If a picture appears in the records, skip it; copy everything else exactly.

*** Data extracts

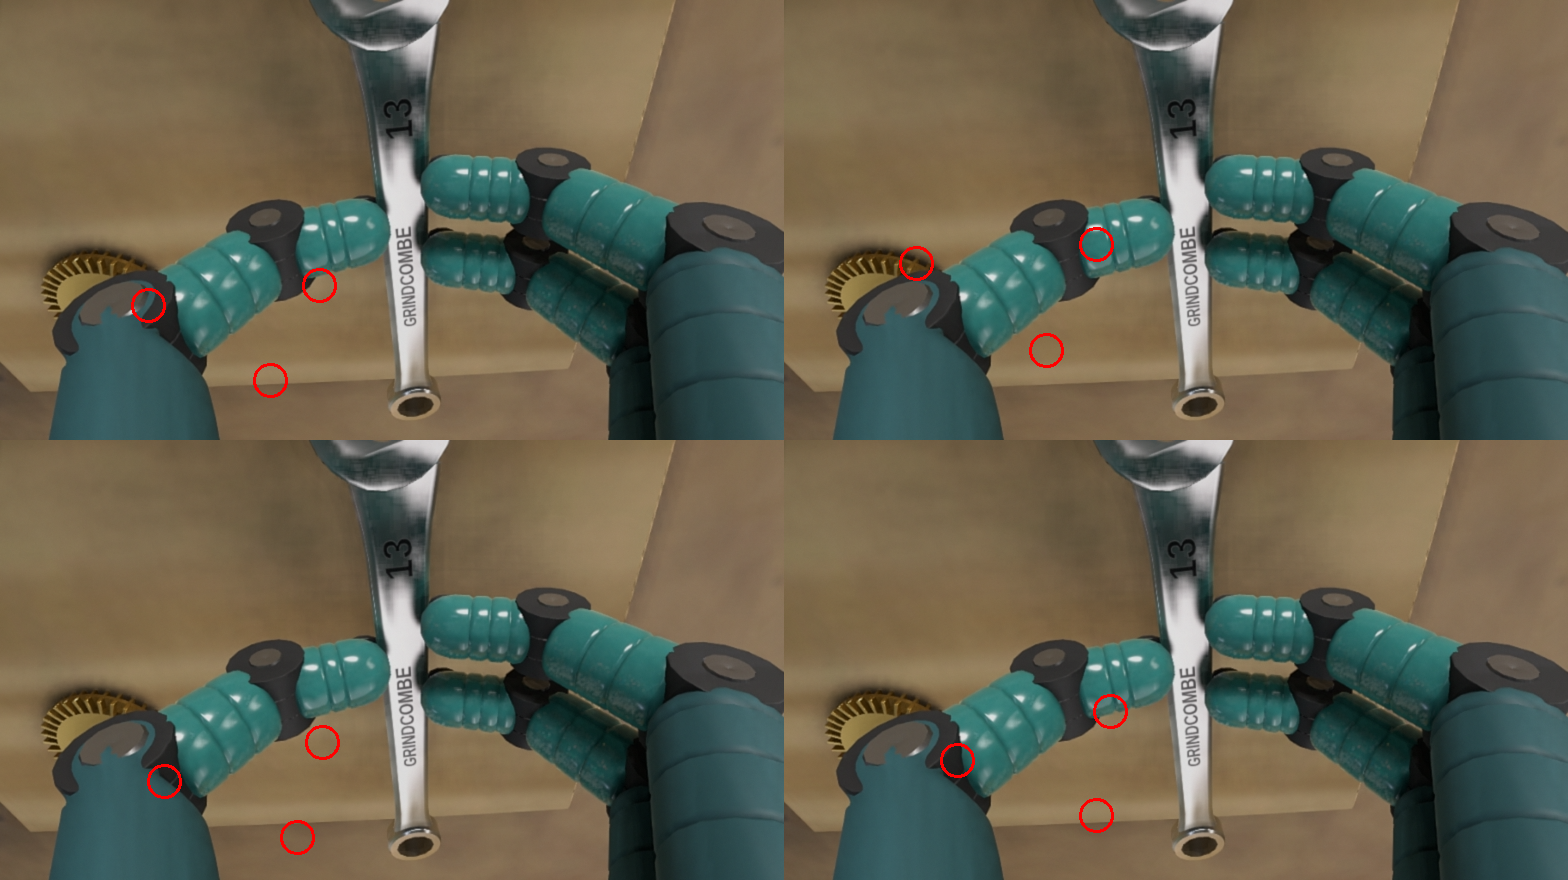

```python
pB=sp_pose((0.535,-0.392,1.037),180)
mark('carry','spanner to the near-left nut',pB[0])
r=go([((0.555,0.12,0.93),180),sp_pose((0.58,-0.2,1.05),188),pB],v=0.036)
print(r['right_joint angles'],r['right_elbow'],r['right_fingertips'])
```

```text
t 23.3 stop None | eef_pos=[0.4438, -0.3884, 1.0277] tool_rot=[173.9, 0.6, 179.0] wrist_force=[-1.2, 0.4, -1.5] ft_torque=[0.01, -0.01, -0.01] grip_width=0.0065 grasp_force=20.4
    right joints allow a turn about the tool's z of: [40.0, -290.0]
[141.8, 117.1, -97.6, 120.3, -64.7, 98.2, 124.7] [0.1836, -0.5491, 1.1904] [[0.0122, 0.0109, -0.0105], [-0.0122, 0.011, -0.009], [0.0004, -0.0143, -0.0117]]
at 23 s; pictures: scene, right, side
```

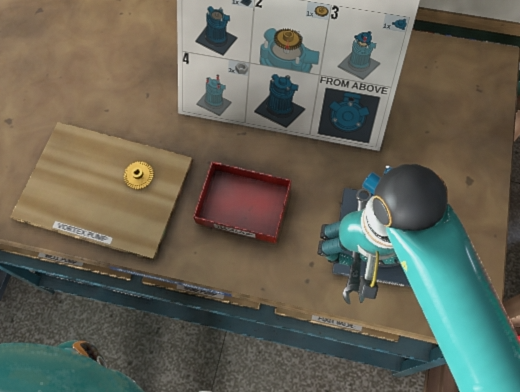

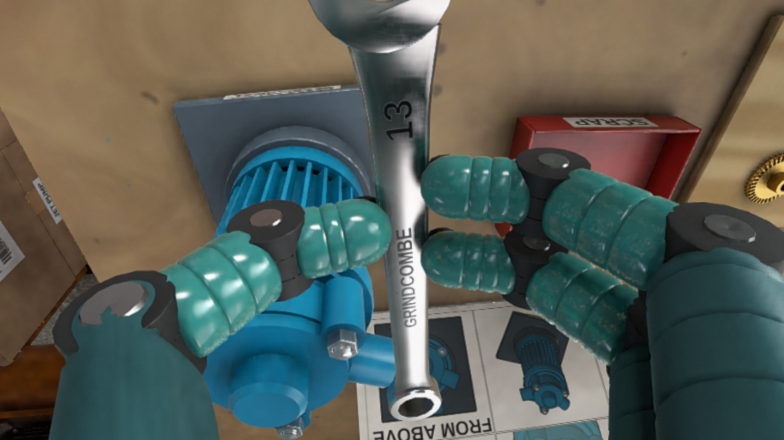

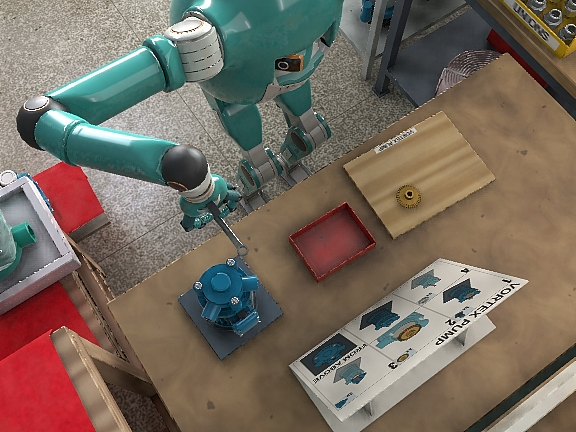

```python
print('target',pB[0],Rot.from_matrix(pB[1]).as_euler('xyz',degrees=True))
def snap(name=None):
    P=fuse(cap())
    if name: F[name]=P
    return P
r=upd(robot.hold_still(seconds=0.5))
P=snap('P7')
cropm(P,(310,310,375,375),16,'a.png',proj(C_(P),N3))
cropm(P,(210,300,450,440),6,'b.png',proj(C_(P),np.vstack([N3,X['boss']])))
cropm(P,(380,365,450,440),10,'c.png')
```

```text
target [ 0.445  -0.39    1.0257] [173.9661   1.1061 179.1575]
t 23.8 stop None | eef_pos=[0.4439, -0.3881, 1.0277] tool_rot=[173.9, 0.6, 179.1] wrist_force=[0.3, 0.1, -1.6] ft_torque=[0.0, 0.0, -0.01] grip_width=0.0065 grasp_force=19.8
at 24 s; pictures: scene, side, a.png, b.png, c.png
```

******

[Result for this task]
```python
pB=sp_pose((0.535,-0.392,1.037),180)
mark('carry','spanner to the near-left nut',pB[0])
r=go([((0.555,0.12,0.93),180),sp_pose((0.58,-0.2,1.05),188),pB],v=0.036)
print(r['right_joint angles'],r['right_elbow'],r['right_fingertips'])
```

```text
t 23.3 stop None | eef_pos=[0.4438, -0.3884, 1.0277] tool_rot=[173.9, 0.6, 179.0] wrist_force=[-1.2, 0.4, -1.5] ft_torque=[0.01, -0.01, -0.01] grip_width=0.0065 grasp_force=20.4
    right joints allow a turn about the tool's z of: [40.0, -290.0]
[141.8, 117.1, -97.6, 120.3, -64.7, 98.2, 124.7] [0.1836, -0.5491, 1.1904] [[0.0122, 0.0109, -0.0105], [-0.0122, 0.011, -0.009], [0.0004, -0.0143, -0.0117]]
at 23 s; pictures: scene, right, side
```




```python
print('target',pB[0],Rot.from_matrix(pB[1]).as_euler('xyz',degrees=True))
def snap(name=None):
    P=fuse(cap())
    if name: F[name]=P
    return P
r=upd(robot.hold_still(seconds=0.5))
P=snap('P7')
cropm(P,(310,310,375,375),16,'a.png',proj(C_(P),N3))
cropm(P,(210,300,450,440),6,'b.png',proj(C_(P),np.vstack([N3,X['boss']])))
cropm(P,(380,365,450,440),10,'c.png')
```

```text
target [ 0.445  -0.39    1.0257] [173.9661   1.1061 179.1575]
t 23.8 stop None | eef_pos=[0.4439, -0.3881, 1.0277] tool_rot=[173.9, 0.6, 179.1] wrist_force=[0.3, 0.1, -1.6] ft_torque=[0.0, 0.0, -0.01] grip_width=0.0065 grasp_force=19.8
at 24 s; pictures: scene, side, a.png, b.png, c.png
```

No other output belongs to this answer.